The report, which was published by News Corp on Tuesday, examined the Eagles' rampant drug-taking culture between 1998 and 2007, putting the club's third flag under scrutiny once again.

For Bartlett, it was the straw that broke the camel's back after years of giving West Coast the benefit of the doubt.

"With what we've known in the past and observed with news stories over the years regarding troubled times for the West Coast Eagles players, I've had an asterisk next to their 2006 premiership win.

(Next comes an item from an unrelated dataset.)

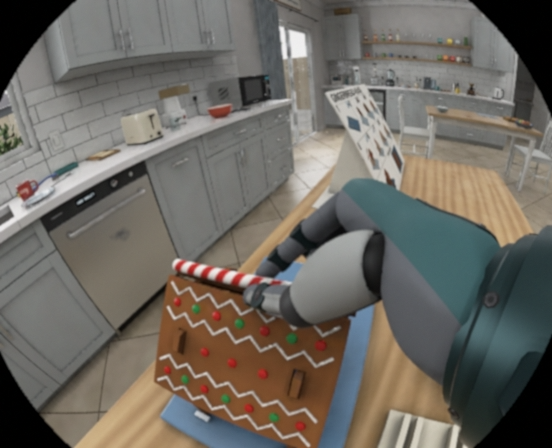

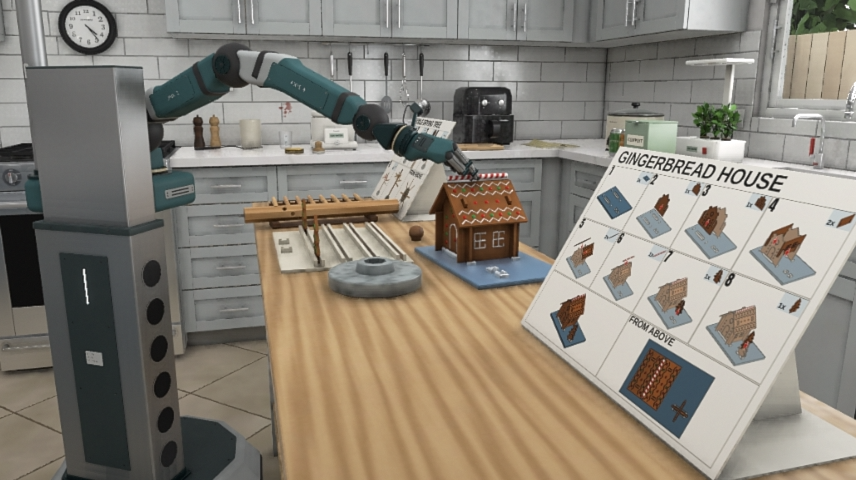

After reading Judge Gillard's report today, I'm taking away the asterisk and putting in a black line through that flag," Bartlett said on SEN radio.

However, the man who captained the Eagles to premiership glory in 2006, Chris Judd, stressed the flag wasn't tainted because there has never been any suggestion that performance-enhancing drugs were ever used by any of his teammates during the period in question.

West Coast's illicit drug-taking culture during that period has been well documented, but Judd insisted the premiership was achieved purely on the back of hard work.

"I've heard it before, but from my perspective, I was there, I noticed how hard we trained for it and what everyone put into it and just what a great achievement it was," Judd said on Triple M on Tuesday.

"In footy there's thousands of opinions on different issues, but there's no suggestion that anybody used performance-enhancing drugs which obviously would have tainted the premiership.

"The premiership was built on hard work and it was certainly my proudest moment in AFL footy."

Key players from that premiership have fallen on hard times in recent years, most notably Ben Cousins, Daniel Kerr, Chad Fletcher and Daniel Chick.

But Judd said that most of his teammates from that period are "going well".

"'Cuz's story is tragic and very hard to watch unfold, but most of the other guys have moved on with their lives and working hard on the next chapter," he said.

Judd believes the footy industry as a whole has come a long way in the past decade with regard to drug and mental health issues.

"I think we have matured, I think the education programs are more sophisticated for players now," Judd said.

"But I think the way the media reacts towards mental health issues of players is probably a bit more sophisticated as well.

"I remember watching Ben flying (overseas) to rehab, having journalists on the plane filming him throughout that process. I don't think that would happen today, I think there'd be more respect for what the individual player's going through."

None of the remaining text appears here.